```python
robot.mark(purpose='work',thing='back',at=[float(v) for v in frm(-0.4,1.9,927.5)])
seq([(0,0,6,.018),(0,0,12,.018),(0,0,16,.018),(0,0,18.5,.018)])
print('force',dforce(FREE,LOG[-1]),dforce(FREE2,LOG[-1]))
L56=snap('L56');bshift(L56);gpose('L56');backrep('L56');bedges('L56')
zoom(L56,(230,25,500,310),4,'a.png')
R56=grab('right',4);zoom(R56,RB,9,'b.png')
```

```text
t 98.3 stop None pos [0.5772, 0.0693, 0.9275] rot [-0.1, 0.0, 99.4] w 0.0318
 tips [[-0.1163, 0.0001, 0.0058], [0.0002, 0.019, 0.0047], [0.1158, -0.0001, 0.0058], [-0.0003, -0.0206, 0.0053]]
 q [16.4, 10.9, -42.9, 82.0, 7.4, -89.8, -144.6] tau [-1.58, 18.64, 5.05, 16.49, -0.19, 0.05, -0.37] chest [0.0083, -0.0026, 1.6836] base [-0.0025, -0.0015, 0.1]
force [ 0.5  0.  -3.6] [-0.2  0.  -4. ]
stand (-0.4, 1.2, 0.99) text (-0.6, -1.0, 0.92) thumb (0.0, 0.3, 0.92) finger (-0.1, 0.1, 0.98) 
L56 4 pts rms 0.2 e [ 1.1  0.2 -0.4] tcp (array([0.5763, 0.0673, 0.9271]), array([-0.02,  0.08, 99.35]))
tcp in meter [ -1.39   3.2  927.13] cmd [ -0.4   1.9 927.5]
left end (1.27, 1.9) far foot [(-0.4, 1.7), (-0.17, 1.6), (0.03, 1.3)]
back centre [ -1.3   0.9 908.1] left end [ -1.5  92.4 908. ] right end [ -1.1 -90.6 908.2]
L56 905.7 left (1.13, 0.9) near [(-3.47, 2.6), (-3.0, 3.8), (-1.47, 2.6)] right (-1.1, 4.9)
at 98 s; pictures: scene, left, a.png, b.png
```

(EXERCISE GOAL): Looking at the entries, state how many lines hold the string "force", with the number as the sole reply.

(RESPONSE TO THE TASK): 2